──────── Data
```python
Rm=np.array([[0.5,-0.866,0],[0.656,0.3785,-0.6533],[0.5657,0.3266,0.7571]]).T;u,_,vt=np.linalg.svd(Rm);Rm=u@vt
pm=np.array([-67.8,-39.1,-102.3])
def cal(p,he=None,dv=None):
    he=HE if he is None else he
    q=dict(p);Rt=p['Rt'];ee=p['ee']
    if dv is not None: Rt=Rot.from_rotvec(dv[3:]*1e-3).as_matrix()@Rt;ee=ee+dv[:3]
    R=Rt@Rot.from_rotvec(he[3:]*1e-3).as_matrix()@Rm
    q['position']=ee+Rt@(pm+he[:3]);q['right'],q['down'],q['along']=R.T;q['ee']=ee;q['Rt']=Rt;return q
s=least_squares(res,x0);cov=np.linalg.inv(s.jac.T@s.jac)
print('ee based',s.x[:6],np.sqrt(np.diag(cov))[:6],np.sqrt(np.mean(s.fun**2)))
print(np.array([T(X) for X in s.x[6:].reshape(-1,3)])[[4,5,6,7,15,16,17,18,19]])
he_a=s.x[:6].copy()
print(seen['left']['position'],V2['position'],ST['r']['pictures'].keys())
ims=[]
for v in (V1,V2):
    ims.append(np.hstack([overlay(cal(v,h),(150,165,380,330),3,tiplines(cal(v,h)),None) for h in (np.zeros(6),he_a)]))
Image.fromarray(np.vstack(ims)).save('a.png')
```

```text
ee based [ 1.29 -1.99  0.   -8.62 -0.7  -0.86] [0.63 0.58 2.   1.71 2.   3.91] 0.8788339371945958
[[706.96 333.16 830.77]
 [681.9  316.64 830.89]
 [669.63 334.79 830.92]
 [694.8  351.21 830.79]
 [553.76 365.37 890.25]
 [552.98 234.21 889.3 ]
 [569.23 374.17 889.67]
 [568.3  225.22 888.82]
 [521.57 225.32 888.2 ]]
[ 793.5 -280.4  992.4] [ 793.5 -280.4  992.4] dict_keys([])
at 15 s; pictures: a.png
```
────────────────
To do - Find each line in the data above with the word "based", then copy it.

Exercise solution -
print('ee based',s.x[:6],np.sqrt(np.diag(cov))[:6],np.sqrt(np.mean(s.fun**2)))
ee based [ 1.29 -1.99  0.   -8.62 -0.7  -0.86] [0.63 0.58 2.   1.71 2.   3.91] 0.8788339371945958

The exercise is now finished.